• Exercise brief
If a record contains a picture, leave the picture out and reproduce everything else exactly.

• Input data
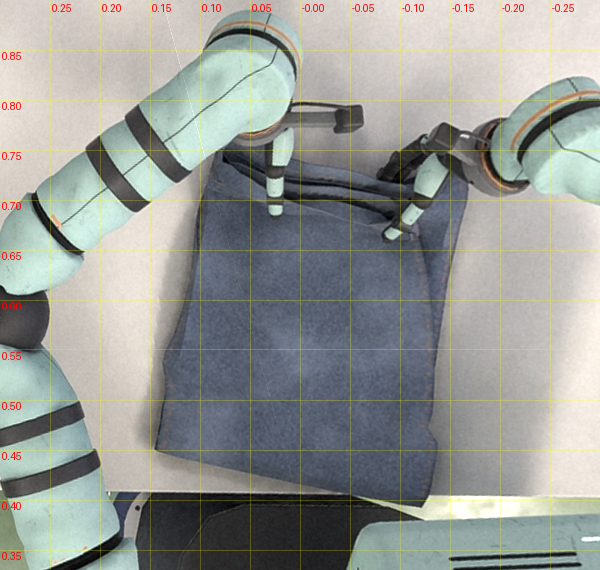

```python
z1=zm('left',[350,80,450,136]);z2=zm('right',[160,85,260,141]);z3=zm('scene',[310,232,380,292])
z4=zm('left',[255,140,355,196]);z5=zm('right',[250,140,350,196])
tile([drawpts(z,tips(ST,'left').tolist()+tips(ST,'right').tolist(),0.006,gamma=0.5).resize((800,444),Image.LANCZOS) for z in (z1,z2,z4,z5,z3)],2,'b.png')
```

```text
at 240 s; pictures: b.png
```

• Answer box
```python
z1=zm('left',[350,80,450,136]);z2=zm('right',[160,85,260,141]);z3=zm('scene',[310,232,380,292])
z4=zm('left',[255,140,355,196]);z5=zm('right',[250,140,350,196])
tile([drawpts(z,tips(ST,'left').tolist()+tips(ST,'right').tolist(),0.006,gamma=0.5).resize((800,444),Image.LANCZOS) for z in (z1,z2,z4,z5,z3)],2,'b.png')
```

```text
at 240 s; pictures: b.png
```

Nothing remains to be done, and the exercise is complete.